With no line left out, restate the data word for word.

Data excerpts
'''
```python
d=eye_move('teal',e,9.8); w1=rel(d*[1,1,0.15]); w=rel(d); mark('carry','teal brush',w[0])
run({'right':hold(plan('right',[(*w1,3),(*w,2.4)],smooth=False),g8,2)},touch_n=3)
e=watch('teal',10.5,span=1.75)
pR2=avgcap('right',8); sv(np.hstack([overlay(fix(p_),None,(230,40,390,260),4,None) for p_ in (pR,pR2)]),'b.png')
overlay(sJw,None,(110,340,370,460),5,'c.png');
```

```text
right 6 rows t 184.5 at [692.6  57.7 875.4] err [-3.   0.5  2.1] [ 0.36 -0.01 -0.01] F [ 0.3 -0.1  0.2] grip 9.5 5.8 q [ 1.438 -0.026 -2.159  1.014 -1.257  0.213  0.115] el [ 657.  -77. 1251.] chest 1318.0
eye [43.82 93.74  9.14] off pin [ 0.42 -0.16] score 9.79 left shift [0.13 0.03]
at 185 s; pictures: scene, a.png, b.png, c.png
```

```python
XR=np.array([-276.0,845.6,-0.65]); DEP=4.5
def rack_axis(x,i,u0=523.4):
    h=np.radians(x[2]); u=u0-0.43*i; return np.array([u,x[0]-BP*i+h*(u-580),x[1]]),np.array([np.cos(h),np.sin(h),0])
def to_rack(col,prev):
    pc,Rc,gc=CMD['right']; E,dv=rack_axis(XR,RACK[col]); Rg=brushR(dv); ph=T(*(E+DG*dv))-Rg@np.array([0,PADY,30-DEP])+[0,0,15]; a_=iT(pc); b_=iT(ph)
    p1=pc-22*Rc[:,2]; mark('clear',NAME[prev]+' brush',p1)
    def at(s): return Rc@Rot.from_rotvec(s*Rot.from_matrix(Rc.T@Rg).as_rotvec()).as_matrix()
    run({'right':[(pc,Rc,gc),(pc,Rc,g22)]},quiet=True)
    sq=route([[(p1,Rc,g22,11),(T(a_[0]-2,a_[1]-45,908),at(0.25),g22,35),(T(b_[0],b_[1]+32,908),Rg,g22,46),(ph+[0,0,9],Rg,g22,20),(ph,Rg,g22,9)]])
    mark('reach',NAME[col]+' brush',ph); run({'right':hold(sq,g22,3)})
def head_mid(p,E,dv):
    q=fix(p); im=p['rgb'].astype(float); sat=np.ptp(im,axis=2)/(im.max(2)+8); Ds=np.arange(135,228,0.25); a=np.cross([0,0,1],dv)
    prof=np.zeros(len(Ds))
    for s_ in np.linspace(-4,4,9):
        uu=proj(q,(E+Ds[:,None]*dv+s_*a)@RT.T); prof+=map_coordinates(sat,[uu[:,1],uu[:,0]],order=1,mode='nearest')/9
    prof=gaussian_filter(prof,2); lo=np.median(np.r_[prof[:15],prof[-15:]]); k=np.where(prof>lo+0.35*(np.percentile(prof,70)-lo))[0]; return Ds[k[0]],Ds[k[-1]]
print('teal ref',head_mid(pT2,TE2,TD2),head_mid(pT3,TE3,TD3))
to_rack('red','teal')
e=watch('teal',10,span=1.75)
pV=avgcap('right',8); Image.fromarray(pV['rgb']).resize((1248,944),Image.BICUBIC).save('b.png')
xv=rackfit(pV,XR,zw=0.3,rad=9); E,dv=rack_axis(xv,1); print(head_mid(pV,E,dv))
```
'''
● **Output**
```python
d=eye_move('teal',e,9.8); w1=rel(d*[1,1,0.15]); w=rel(d); mark('carry','teal brush',w[0])
run({'right':hold(plan('right',[(*w1,3),(*w,2.4)],smooth=False),g8,2)},touch_n=3)
e=watch('teal',10.5,span=1.75)
pR2=avgcap('right',8); sv(np.hstack([overlay(fix(p_),None,(230,40,390,260),4,None) for p_ in (pR,pR2)]),'b.png')
overlay(sJw,None,(110,340,370,460),5,'c.png');
```

```text
right 6 rows t 184.5 at [692.6  57.7 875.4] err [-3.   0.5  2.1] [ 0.36 -0.01 -0.01] F [ 0.3 -0.1  0.2] grip 9.5 5.8 q [ 1.438 -0.026 -2.159  1.014 -1.257  0.213  0.115] el [ 657.  -77. 1251.] chest 1318.0
eye [43.82 93.74  9.14] off pin [ 0.42 -0.16] score 9.79 left shift [0.13 0.03]
at 185 s; pictures: scene, a.png, b.png, c.png
```

```python
XR=np.array([-276.0,845.6,-0.65]); DEP=4.5
def rack_axis(x,i,u0=523.4):
    h=np.radians(x[2]); u=u0-0.43*i; return np.array([u,x[0]-BP*i+h*(u-580),x[1]]),np.array([np.cos(h),np.sin(h),0])
def to_rack(col,prev):
    pc,Rc,gc=CMD['right']; E,dv=rack_axis(XR,RACK[col]); Rg=brushR(dv); ph=T(*(E+DG*dv))-Rg@np.array([0,PADY,30-DEP])+[0,0,15]; a_=iT(pc); b_=iT(ph)
    p1=pc-22*Rc[:,2]; mark('clear',NAME[prev]+' brush',p1)
    def at(s): return Rc@Rot.from_rotvec(s*Rot.from_matrix(Rc.T@Rg).as_rotvec()).as_matrix()
    run({'right':[(pc,Rc,gc),(pc,Rc,g22)]},quiet=True)
    sq=route([[(p1,Rc,g22,11),(T(a_[0]-2,a_[1]-45,908),at(0.25),g22,35),(T(b_[0],b_[1]+32,908),Rg,g22,46),(ph+[0,0,9],Rg,g22,20),(ph,Rg,g22,9)]])
    mark('reach',NAME[col]+' brush',ph); run({'right':hold(sq,g22,3)})
def head_mid(p,E,dv):
    q=fix(p); im=p['rgb'].astype(float); sat=np.ptp(im,axis=2)/(im.max(2)+8); Ds=np.arange(135,228,0.25); a=np.cross([0,0,1],dv)
    prof=np.zeros(len(Ds))
    for s_ in np.linspace(-4,4,9):
        uu=proj(q,(E+Ds[:,None]*dv+s_*a)@RT.T); prof+=map_coordinates(sat,[uu[:,1],uu[:,0]],order=1,mode='nearest')/9
    prof=gaussian_filter(prof,2); lo=np.median(np.r_[prof[:15],prof[-15:]]); k=np.where(prof>lo+0.35*(np.percentile(prof,70)-lo))[0]; return Ds[k[0]],Ds[k[-1]]
print('teal ref',head_mid(pT2,TE2,TD2),head_mid(pT3,TE3,TD3))
to_rack('red','teal')
e=watch('teal',10,span=1.75)
pV=avgcap('right',8); Image.fromarray(pV['rgb']).resize((1248,944),Image.BICUBIC).save('b.png')
xv=rackfit(pV,XR,zw=0.3,rad=9); E,dv=rack_axis(xv,1); print(head_mid(pV,E,dv))
```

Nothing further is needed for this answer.